We keep our transportation cost low and it is only 1.63% of our budget.  Based on my research in that post where I compare our single income budget to actual mean spend of high income US residents, the mean transportation expense for high income people is 9.43% of income.  For lower earners, the transportation expense is even higher.  This makes it the second highest expense just following housing.  The frequency of buying becomes paramount especially If you are swapping out your ride every three to five years.

We finally upgraded our cars after ten years for the safety of our newly born children.  When my first child was born, I envisioned my wife with the kids stranded on the side of one of the highest trafficked highways in Atlanta that she commutes on everyday.  With a pregnant wife by my side, we were an easy mark in the dealership, but still negotiated a fantastic deal.

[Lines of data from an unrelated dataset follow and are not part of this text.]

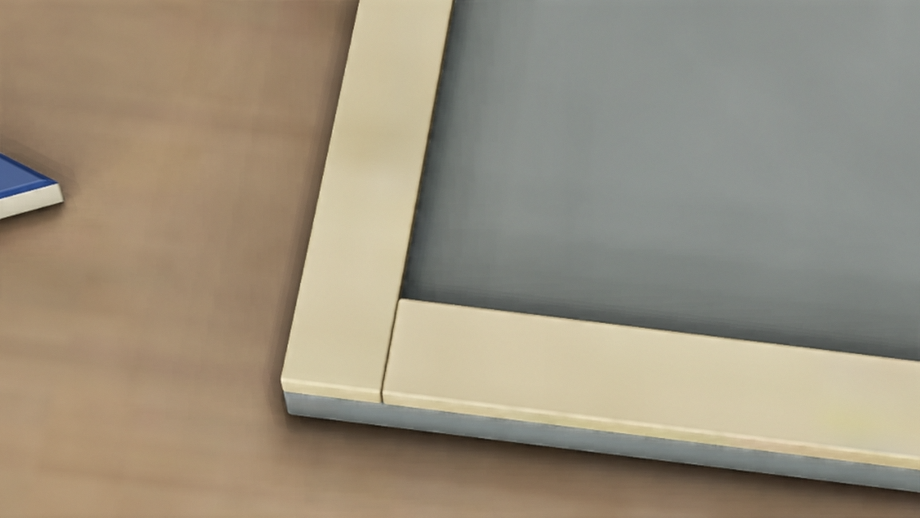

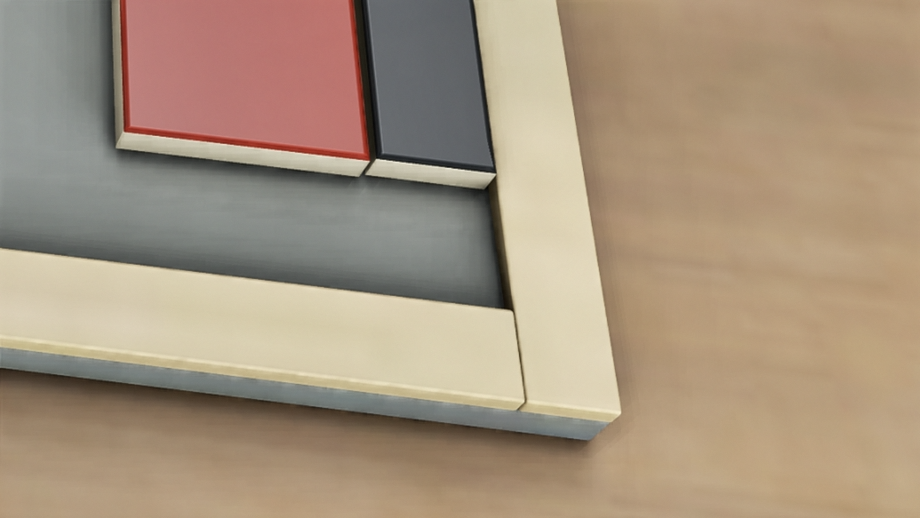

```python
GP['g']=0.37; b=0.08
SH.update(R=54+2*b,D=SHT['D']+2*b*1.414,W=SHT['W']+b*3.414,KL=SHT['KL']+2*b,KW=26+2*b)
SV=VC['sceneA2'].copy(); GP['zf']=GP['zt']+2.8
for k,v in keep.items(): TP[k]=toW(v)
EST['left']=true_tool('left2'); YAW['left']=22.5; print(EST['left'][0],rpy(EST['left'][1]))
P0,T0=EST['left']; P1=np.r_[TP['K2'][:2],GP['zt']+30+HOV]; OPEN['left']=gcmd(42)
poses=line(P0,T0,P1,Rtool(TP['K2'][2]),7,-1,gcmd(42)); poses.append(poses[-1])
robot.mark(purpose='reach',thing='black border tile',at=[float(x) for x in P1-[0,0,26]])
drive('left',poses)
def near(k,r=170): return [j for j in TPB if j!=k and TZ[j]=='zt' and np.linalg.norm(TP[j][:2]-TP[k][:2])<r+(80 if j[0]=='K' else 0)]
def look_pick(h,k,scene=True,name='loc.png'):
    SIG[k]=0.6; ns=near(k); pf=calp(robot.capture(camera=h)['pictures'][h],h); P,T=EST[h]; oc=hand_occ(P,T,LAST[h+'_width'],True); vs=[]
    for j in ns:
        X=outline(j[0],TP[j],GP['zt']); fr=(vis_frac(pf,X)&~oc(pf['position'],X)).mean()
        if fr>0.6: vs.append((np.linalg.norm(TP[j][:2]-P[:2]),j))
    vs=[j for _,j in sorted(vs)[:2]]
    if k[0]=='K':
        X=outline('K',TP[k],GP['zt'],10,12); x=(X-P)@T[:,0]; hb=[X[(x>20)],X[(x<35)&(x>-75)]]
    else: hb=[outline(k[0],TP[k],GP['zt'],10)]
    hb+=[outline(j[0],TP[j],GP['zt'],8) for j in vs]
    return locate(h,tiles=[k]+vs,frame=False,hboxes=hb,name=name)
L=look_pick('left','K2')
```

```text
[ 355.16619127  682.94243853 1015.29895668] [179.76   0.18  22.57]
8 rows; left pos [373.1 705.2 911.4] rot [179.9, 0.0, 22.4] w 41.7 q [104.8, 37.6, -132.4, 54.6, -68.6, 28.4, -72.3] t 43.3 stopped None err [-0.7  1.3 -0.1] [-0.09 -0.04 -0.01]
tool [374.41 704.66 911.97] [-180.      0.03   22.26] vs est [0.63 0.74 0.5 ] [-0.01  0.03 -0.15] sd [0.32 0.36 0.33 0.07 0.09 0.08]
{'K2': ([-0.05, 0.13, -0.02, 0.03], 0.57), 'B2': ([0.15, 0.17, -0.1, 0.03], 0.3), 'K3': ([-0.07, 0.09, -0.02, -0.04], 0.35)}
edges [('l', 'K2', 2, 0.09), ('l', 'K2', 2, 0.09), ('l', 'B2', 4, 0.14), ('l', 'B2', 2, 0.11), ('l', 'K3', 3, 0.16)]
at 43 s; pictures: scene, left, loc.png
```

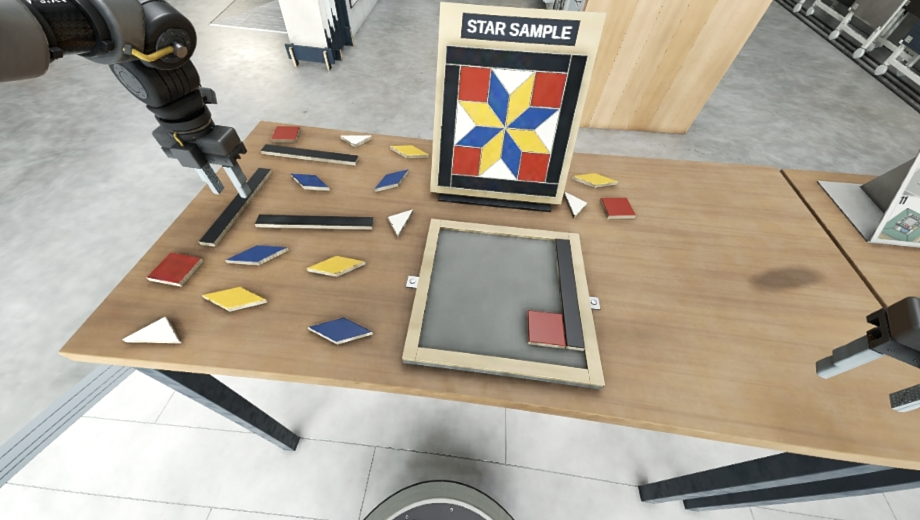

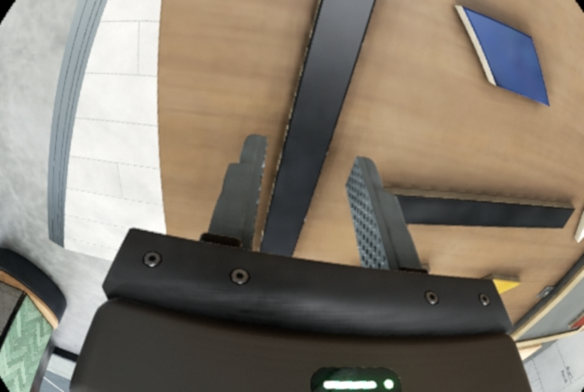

There have been many debates with financial bloggers over taking a loan versus paying cash.  We always pay cash.  When we write a check it forces us to consider what is really important to us.  When we have to pay a couple extra thousand dollars for an upgraded featured versus an extra $15 per month, it makes us really think about whether we need adaptive cruise or parking assist.

The cars we purchase, like our Toyota 4 Runner, are extemely dependable and have a great a residual value.  Based on Kelly Blue Book, the trade in value of our 4 Runner has lost about 32.5% over 4 years from its original purchase price since 2013.

How we do it

  • Buy dependability and quality.
  • Purchase automobiles with outstanding residual values.
  • Keep vehicles for over 10 years.
  • Drive as little as possible.
  • Alway pay cash.

#3 Buy Less House than you can “Afford”

The standard guidance for loan approval is limiting the payment to no more than 30% to 35% of your pretax monthly income.  This amount of mortgage is far from conservative and would make us downright uncomfortable.  This leaves little contingency for when life happens, a layoff or a medical issue.  Even though we think of our home as a quasi investment, it is still a major expense with little in the form of expected appreciation higher than inflation.

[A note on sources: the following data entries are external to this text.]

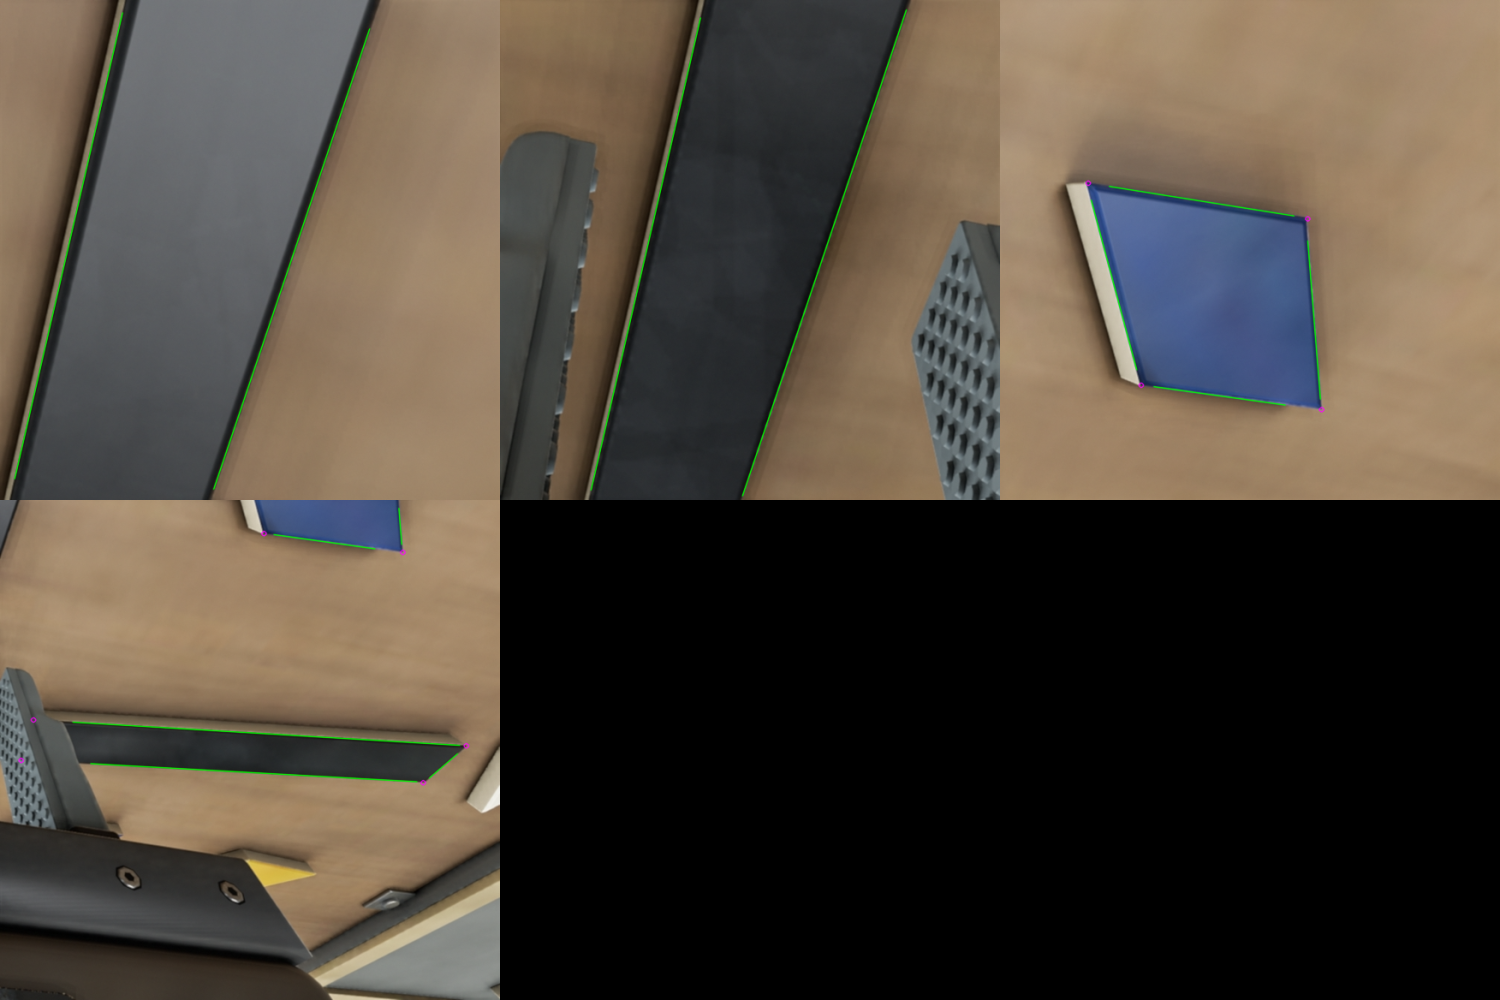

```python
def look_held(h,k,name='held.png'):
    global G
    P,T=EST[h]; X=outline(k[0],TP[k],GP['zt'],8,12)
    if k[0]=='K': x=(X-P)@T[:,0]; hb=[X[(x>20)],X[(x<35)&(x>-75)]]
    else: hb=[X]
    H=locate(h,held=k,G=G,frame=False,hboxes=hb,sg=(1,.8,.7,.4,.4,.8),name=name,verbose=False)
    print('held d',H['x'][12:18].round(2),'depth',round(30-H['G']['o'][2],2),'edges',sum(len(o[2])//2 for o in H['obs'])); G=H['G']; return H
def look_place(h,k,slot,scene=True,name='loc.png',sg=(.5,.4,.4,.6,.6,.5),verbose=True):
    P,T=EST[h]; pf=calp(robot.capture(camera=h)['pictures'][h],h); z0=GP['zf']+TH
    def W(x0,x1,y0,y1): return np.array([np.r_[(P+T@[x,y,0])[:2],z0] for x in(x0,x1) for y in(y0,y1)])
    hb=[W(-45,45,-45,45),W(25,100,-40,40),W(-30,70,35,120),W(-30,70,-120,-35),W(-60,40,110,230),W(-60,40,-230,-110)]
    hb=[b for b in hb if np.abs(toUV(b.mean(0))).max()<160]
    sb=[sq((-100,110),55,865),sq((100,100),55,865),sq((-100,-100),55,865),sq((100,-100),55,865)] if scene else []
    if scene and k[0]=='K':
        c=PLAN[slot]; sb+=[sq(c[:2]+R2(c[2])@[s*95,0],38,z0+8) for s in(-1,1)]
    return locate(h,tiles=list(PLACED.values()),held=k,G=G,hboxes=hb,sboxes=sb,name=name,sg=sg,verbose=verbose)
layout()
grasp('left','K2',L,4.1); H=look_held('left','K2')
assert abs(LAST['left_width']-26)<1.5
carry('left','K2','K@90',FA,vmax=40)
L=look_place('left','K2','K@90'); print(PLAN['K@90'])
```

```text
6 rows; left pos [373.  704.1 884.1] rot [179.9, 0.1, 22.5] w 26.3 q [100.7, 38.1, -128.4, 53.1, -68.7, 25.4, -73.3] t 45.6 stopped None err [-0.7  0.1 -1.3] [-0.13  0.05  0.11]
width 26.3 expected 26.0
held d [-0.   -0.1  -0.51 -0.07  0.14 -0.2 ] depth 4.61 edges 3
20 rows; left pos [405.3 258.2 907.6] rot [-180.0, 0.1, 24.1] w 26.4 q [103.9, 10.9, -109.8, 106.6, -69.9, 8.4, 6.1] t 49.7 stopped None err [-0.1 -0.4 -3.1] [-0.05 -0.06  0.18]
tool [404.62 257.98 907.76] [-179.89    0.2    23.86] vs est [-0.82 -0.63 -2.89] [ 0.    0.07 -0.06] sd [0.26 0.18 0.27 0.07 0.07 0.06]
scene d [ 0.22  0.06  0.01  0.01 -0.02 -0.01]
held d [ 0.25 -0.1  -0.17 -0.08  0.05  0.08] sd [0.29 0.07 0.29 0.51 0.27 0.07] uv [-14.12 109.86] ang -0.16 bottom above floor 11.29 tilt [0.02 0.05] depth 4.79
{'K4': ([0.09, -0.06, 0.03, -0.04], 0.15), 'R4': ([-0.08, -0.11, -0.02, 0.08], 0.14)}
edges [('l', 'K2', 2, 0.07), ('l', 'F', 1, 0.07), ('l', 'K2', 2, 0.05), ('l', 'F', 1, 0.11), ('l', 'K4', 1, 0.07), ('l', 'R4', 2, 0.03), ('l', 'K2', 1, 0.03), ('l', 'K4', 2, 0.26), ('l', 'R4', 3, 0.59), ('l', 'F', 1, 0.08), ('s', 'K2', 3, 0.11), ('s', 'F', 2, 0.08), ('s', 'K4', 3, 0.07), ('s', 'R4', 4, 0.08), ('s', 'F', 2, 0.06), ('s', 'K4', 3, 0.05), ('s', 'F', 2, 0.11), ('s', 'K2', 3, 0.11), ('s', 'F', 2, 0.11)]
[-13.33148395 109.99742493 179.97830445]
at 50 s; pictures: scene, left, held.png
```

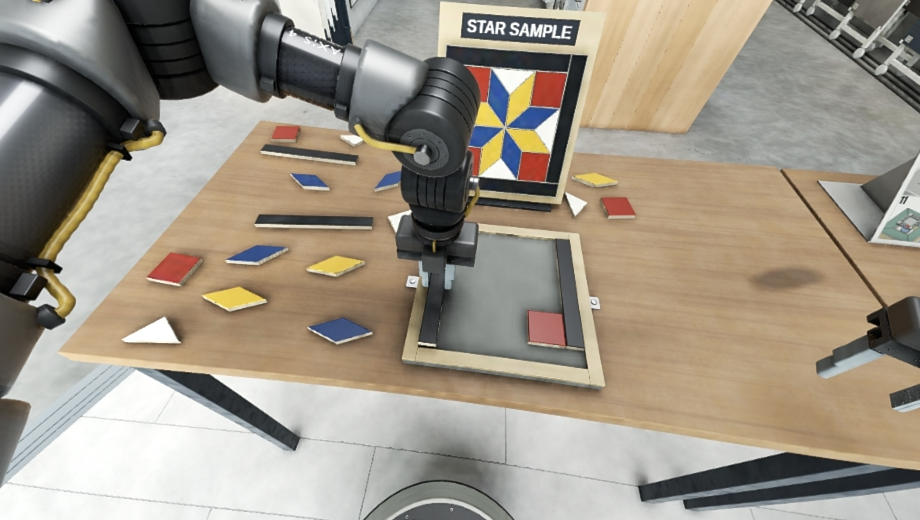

Our total housing expense, including insurance, tv/phone/internet, utilities, lawn service and house cleaning total only 16.73% of our take home pay on a single income.  The take home pay is after automatic deductions like maxing out our 401ks, medical insurance, HSA contributions and a few other investments.

How we did it

  • Buy a house with at least 20% down to avoid PMI.
  • Do not buy a house worth more than 1.5x annual income (Our house is now valued at less than 1x our annual income on a single income.)
  • Stay put for as long as possible, preferably forever.
  • Find the best school districts you can afford.  New families flock to great schools driving up the capital appreciation.

How are you frugal with the large purchases?  What rules of thumb do you follow with your largest purchases?